Permanently unfit: obstructive lung disease

(Jaren later, in 2009, heb ik alsnog m’n duikbrevet gehaald. Dat was HIER, op een klein eilandje voor de Afrikaanse kust zonder doktoren, verklaringen en testjes. Het risico nam ik bewust. Vier jaar daarvoor was ik gestopt met roken en begonnen met hardlopen, en inmiddels was ik duizenden kilometers en een marathon verder en ging ik er –terecht of niet– vanuit dat mijn getrainde longen wel tegen een stootje zouden kunnen.)



In ieder geval gaf het ons ruim de gelegenheid om aan de zijde van Leanne Townsville en omgeving te verkennen. En we zijn nog wel een dagje de zee op geweest, naar het Kelso Reef, zodat Christel in ieder geval nog een beetje kon duiken en ik kon snorkelen. Al bij al vloog de week voorbij en voor we het wisten zaten we alweer in een huurauto, op weg naar het zuiden.
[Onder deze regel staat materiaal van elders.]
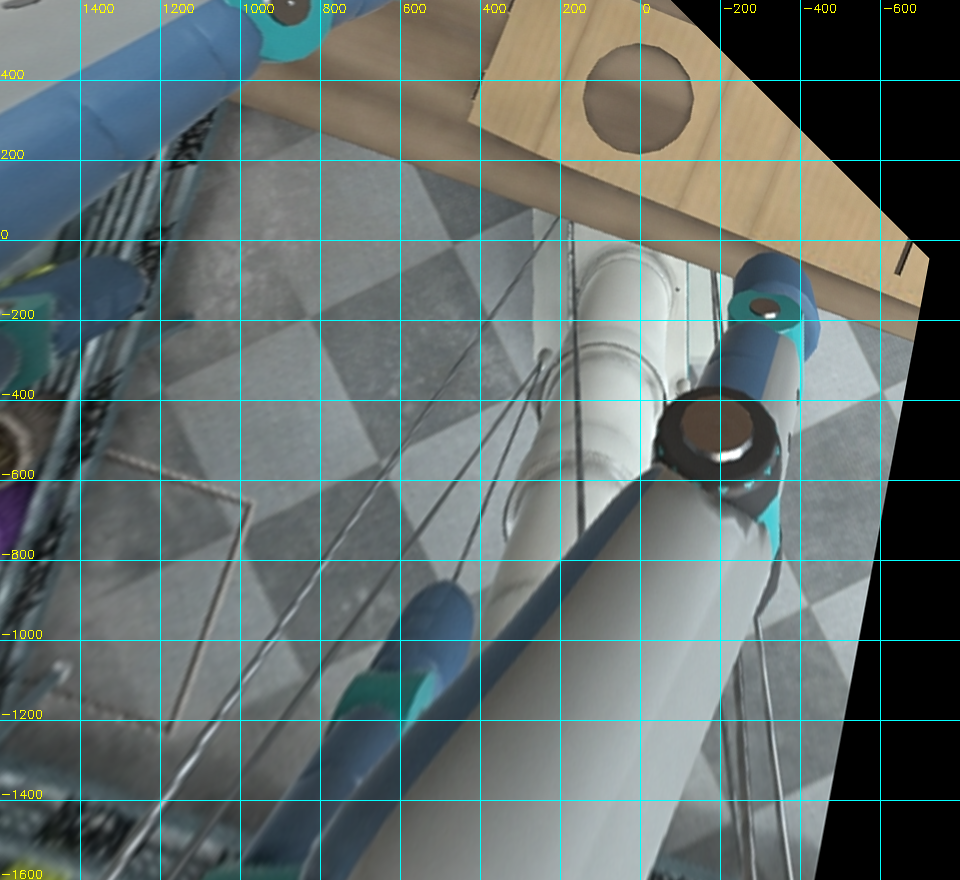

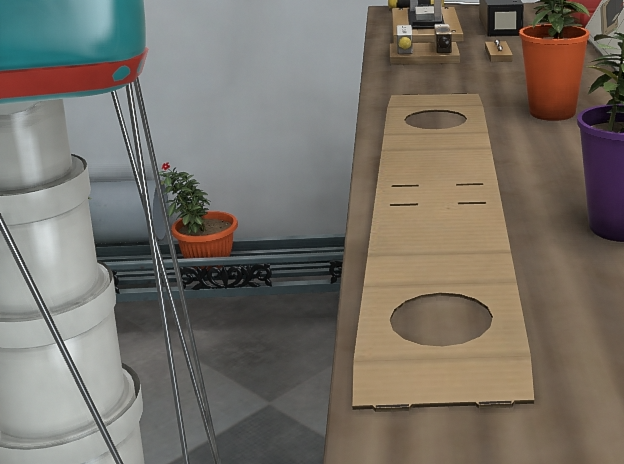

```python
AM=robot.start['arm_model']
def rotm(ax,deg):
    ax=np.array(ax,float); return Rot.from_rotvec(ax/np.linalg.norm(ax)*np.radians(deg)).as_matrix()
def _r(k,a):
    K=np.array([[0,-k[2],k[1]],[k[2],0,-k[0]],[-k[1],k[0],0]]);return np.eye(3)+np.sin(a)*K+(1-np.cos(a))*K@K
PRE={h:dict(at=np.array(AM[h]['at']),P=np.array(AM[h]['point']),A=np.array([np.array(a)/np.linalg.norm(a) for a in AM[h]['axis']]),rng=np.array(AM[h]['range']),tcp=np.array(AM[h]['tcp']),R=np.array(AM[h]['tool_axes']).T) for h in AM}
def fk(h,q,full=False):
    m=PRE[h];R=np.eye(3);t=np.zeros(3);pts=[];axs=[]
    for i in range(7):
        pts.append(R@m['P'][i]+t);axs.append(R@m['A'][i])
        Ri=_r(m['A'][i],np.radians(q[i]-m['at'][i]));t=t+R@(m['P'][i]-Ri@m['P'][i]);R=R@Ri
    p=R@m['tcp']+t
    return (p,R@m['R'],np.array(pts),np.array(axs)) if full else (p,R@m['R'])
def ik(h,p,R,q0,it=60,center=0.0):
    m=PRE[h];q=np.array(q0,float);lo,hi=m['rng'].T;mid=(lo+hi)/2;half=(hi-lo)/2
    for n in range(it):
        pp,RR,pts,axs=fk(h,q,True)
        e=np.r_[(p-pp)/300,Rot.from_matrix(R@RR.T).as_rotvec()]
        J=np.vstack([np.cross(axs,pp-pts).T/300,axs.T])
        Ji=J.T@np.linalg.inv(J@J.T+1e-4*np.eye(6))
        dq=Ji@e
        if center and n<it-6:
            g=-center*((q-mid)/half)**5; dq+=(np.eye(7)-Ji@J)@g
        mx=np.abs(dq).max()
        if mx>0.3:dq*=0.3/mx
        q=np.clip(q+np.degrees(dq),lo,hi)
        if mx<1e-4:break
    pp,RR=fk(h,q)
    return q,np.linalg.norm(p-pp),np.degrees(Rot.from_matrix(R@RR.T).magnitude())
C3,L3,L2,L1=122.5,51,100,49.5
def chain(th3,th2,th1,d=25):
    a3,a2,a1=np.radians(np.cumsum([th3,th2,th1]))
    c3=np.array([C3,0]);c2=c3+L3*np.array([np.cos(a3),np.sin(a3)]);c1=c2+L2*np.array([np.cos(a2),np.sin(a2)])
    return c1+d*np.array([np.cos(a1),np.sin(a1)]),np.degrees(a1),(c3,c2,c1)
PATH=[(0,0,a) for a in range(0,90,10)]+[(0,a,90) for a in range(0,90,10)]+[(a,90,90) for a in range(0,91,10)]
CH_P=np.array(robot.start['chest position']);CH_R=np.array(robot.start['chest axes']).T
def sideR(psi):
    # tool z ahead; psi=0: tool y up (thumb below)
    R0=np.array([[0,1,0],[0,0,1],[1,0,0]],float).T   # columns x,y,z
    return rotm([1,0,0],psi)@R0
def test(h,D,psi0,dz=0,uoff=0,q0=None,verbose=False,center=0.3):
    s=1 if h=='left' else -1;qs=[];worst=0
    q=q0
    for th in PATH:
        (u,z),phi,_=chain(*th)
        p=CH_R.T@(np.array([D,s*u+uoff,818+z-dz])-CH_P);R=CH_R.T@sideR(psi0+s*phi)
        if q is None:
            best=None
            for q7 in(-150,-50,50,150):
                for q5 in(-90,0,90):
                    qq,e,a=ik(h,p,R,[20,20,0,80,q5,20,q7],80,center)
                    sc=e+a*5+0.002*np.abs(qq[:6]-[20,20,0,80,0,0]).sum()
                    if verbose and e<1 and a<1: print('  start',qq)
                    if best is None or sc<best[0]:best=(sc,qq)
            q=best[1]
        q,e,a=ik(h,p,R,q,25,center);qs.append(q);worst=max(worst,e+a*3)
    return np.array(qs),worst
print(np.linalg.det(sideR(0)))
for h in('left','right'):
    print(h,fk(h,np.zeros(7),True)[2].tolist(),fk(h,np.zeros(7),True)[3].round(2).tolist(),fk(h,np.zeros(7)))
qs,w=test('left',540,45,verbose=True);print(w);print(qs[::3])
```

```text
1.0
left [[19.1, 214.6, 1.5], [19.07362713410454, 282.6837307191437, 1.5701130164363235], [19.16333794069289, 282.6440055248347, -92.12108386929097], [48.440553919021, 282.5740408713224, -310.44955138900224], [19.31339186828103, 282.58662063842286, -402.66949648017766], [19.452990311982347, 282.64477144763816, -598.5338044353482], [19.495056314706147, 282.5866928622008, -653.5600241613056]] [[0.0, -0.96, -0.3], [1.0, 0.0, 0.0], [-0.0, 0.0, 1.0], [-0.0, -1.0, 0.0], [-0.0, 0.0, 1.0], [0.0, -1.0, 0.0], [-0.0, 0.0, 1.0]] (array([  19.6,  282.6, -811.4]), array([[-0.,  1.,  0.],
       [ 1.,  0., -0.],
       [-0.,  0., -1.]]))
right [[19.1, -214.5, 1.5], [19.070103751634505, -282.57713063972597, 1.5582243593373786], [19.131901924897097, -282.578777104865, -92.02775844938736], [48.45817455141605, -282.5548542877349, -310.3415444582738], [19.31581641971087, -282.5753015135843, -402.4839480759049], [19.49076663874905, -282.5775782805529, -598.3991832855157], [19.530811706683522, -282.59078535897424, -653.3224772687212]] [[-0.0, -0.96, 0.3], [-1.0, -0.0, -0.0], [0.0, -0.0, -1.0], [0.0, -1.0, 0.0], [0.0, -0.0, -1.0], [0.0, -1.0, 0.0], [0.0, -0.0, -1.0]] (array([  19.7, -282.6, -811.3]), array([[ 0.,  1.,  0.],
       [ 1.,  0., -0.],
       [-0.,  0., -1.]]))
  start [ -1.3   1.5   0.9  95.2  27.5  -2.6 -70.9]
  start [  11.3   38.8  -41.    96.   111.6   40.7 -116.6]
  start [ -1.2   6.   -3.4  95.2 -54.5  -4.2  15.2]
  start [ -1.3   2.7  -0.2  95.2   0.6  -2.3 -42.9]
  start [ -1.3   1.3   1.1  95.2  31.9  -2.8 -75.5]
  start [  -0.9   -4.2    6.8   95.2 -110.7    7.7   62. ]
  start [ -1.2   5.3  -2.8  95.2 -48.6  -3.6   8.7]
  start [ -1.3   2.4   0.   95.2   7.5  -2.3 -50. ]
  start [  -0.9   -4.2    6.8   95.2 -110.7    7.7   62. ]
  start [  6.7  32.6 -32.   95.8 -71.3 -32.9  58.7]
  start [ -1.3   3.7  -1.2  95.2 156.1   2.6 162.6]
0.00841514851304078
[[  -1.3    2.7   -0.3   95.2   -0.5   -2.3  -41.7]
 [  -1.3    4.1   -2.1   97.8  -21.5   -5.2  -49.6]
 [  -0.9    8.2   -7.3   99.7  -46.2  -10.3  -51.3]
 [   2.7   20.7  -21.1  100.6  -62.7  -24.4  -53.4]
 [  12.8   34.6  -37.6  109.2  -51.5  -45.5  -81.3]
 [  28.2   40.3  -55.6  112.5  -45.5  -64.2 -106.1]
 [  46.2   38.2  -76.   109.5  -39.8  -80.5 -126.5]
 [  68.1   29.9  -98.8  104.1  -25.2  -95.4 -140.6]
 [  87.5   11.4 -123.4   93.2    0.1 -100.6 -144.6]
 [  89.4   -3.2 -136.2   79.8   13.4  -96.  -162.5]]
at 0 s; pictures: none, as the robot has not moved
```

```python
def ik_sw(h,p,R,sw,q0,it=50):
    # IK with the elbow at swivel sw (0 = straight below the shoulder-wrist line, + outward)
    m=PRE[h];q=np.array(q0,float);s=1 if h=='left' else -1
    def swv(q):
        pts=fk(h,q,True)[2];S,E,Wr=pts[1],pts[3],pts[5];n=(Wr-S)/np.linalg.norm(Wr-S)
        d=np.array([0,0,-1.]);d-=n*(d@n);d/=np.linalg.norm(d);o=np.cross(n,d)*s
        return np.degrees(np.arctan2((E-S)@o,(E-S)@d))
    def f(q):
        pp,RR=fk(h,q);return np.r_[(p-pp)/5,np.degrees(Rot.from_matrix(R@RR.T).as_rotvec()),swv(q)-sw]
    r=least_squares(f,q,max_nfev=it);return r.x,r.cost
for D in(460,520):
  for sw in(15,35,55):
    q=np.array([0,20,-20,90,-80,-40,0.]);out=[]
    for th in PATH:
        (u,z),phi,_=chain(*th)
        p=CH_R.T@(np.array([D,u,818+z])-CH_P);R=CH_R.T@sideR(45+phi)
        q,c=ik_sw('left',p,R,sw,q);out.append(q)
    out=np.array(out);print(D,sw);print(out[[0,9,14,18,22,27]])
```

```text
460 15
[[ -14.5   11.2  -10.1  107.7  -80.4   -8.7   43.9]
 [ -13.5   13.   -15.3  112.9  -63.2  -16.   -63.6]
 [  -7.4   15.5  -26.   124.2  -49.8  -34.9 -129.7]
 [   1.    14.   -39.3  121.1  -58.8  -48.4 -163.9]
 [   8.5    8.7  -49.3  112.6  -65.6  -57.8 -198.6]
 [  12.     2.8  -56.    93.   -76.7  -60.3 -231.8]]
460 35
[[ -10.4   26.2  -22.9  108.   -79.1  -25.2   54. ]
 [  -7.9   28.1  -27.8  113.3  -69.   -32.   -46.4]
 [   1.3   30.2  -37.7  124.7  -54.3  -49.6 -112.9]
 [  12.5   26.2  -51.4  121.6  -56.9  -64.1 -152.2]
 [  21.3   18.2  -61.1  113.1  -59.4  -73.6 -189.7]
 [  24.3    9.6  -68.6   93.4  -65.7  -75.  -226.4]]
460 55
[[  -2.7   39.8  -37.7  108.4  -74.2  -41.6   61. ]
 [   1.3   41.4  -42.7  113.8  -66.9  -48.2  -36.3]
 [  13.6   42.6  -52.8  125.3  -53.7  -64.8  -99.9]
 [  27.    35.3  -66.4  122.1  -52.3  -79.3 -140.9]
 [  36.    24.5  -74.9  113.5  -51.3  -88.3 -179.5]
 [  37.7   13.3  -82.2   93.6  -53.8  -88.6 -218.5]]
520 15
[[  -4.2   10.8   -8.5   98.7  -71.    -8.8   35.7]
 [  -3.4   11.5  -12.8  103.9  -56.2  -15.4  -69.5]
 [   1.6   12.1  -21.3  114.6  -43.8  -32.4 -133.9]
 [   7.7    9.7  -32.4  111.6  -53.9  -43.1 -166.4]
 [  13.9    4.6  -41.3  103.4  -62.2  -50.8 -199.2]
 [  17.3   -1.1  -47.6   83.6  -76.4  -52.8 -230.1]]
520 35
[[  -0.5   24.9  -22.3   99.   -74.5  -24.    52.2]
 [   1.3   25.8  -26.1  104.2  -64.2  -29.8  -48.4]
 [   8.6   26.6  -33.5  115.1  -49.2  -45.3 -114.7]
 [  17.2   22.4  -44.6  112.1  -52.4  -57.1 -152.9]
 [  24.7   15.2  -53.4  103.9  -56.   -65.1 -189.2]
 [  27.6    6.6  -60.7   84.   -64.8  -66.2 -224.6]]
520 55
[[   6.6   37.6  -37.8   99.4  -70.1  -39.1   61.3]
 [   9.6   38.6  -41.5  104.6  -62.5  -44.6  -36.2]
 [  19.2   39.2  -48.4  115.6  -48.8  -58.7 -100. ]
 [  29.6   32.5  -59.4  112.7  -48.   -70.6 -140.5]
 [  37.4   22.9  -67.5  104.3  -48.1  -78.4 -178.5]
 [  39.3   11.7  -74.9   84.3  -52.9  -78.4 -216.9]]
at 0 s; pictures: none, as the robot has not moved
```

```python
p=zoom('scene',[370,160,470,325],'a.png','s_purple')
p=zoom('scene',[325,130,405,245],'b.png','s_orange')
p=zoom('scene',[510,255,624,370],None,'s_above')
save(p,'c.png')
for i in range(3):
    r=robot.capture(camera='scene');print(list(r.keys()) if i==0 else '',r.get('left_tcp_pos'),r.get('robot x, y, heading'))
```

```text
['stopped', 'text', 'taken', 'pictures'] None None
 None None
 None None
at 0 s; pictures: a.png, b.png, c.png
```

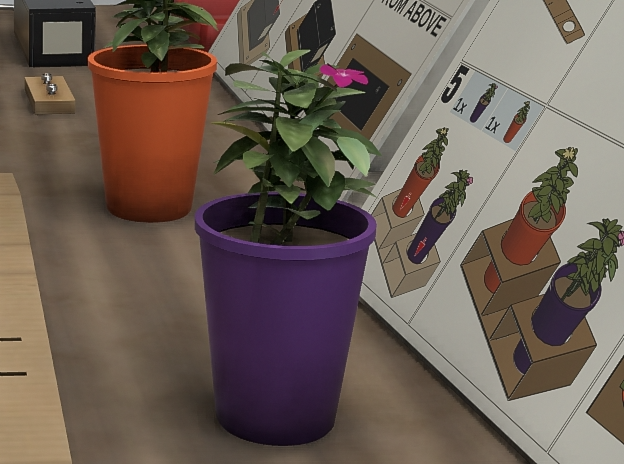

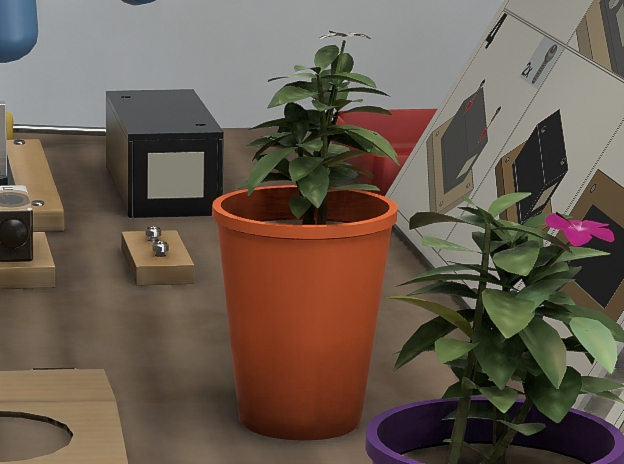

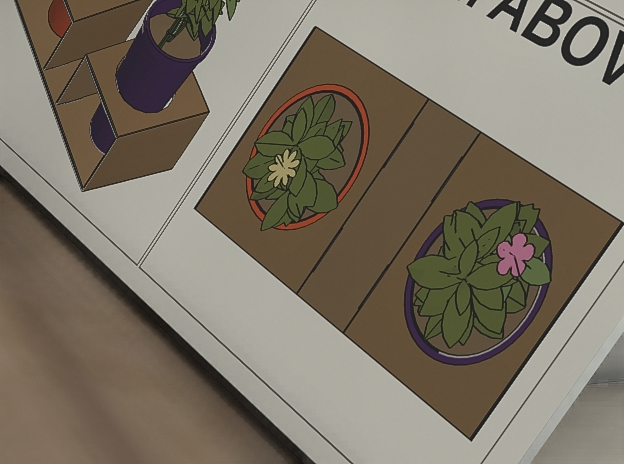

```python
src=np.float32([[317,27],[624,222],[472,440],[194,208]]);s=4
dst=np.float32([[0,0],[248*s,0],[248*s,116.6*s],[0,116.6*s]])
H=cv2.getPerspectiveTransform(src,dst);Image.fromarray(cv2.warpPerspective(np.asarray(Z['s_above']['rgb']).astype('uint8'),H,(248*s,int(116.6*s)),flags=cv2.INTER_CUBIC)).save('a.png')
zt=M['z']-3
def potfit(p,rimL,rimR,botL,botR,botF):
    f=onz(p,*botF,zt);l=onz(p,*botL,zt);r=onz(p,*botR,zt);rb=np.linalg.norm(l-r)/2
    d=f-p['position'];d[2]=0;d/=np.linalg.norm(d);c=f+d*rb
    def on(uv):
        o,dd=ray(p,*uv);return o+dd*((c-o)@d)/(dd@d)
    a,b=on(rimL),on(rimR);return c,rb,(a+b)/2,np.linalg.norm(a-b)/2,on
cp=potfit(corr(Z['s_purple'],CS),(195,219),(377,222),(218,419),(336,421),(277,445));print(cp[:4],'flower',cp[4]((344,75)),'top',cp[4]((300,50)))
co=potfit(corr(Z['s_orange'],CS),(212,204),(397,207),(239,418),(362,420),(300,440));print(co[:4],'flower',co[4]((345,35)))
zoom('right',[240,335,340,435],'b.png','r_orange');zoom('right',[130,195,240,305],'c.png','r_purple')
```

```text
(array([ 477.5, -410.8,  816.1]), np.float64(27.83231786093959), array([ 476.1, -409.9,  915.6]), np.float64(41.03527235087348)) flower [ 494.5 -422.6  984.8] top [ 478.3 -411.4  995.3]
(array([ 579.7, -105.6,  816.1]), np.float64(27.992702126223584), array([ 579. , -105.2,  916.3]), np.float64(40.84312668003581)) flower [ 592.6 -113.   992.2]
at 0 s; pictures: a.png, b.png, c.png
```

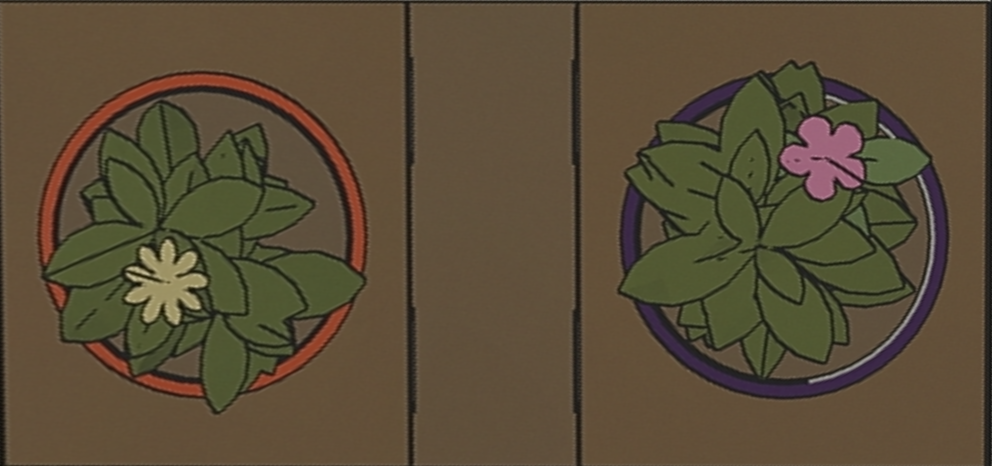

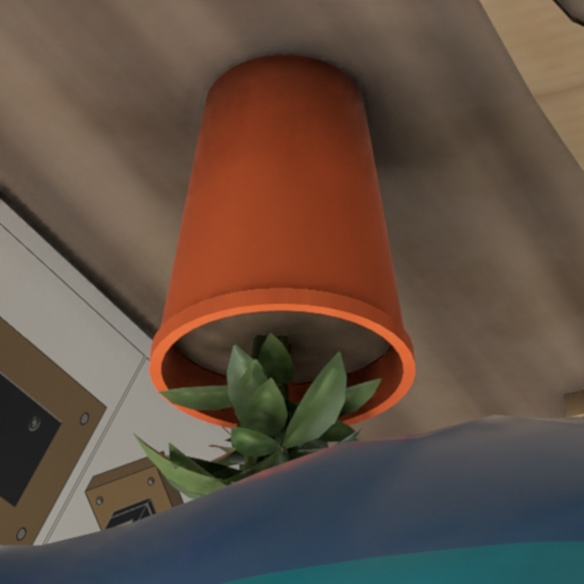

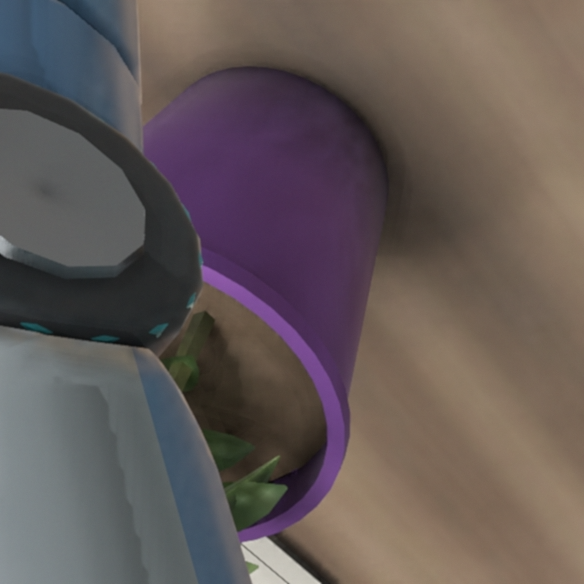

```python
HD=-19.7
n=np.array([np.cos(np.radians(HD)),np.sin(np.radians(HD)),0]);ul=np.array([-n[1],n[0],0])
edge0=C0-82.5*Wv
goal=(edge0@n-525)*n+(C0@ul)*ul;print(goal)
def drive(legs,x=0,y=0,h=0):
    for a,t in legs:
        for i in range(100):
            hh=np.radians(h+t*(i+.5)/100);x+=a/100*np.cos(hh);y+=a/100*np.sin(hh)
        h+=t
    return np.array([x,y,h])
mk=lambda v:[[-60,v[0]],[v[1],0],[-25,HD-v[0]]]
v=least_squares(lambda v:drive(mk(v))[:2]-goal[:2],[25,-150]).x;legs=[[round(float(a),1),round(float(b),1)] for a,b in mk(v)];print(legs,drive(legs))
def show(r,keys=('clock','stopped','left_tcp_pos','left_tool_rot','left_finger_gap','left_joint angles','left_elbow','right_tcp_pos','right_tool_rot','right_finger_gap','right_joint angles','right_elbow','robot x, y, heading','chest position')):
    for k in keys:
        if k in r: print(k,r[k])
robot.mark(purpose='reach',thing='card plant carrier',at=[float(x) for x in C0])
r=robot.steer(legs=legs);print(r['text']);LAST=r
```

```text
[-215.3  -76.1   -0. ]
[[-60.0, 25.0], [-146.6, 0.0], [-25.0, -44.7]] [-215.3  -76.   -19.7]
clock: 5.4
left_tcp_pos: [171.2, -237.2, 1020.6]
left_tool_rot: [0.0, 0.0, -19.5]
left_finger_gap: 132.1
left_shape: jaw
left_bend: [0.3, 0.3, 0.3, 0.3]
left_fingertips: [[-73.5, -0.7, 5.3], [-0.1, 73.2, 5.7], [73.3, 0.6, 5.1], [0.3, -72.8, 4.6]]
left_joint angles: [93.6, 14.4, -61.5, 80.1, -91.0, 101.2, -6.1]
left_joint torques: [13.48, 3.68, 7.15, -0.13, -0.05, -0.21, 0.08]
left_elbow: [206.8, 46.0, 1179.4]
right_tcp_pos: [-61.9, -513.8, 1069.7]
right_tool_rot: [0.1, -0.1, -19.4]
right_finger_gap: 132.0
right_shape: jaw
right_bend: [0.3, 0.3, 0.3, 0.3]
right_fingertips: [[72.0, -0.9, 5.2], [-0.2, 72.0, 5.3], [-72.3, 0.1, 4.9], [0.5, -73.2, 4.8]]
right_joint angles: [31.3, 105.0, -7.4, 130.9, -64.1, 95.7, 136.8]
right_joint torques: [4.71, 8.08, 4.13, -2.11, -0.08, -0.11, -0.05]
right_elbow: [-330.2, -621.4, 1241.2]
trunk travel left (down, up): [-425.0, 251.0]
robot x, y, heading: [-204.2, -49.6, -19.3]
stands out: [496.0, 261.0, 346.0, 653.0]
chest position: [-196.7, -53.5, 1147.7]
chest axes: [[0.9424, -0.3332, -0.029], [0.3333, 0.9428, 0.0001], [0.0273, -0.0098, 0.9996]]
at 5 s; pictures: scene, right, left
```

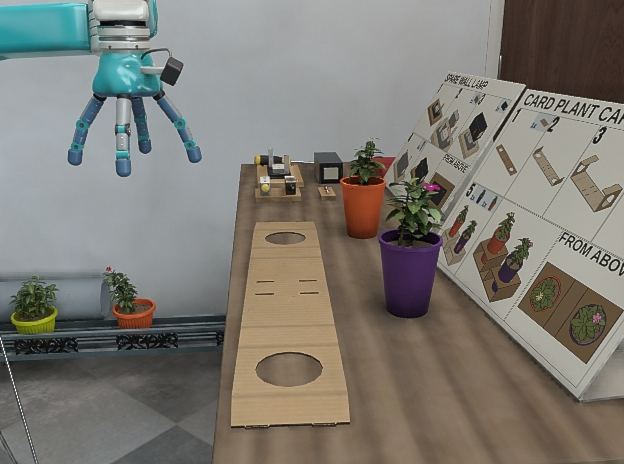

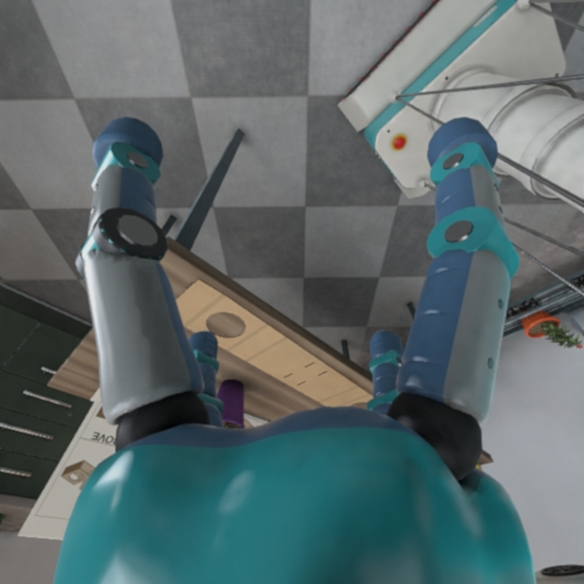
Thuis in Nederland hadden we bedacht om de reis met een camper te doen, maar toen ik in eenmaal in Townsville ging rondbellen bleek er tot onze schrik geen camper meer te krijgen. Onze reis viel grotendeels in de Australische zomervakantie, het hoogseizoen. Even dreigde het vooruitzicht te moeten rondrijden in een zogeheten ‘Wicked Camper’, een psychedelisch beschilderd hippiebusje, te wow als je er van houdt maar wel erg opzichtig. Na uren bellen lukte het alsnog om een saai wit campertje te reserveren, maar pas een week later, en in Brisbane, 1300 kilometer zuidelijker. Daarom huurden we bij Hertz voor de eerste week een gewone auto.

Links rijden, even wennen. Stuur zat aan de andere kant en richtingwijzer en ruitenwisser waren ook omgedraaid. Bij de eerste vijf bochten gaven we dus keurig ruitenwisser aan, tot grote hilariteit van Leanne die –op de terugweg van Hertz– voor ons uit reed. Met nog wat laatste tips en adressen op zak namen we afscheid van Leanne. Het was een verrassende week geweest, waarin mijn zogenaamde verre familie dichterbij was gebleken dan ik had gedacht. Al noemden ze Frieswijk hier Frieswyk (spreek uit Fries-woe-iek), het bleef dezelfde naam, dezelfde clan, en dat schiep een voelbare band.

Toch waren we blij weer on the road te zijn. Er wachtte ons nog erg veel Australië...let's go!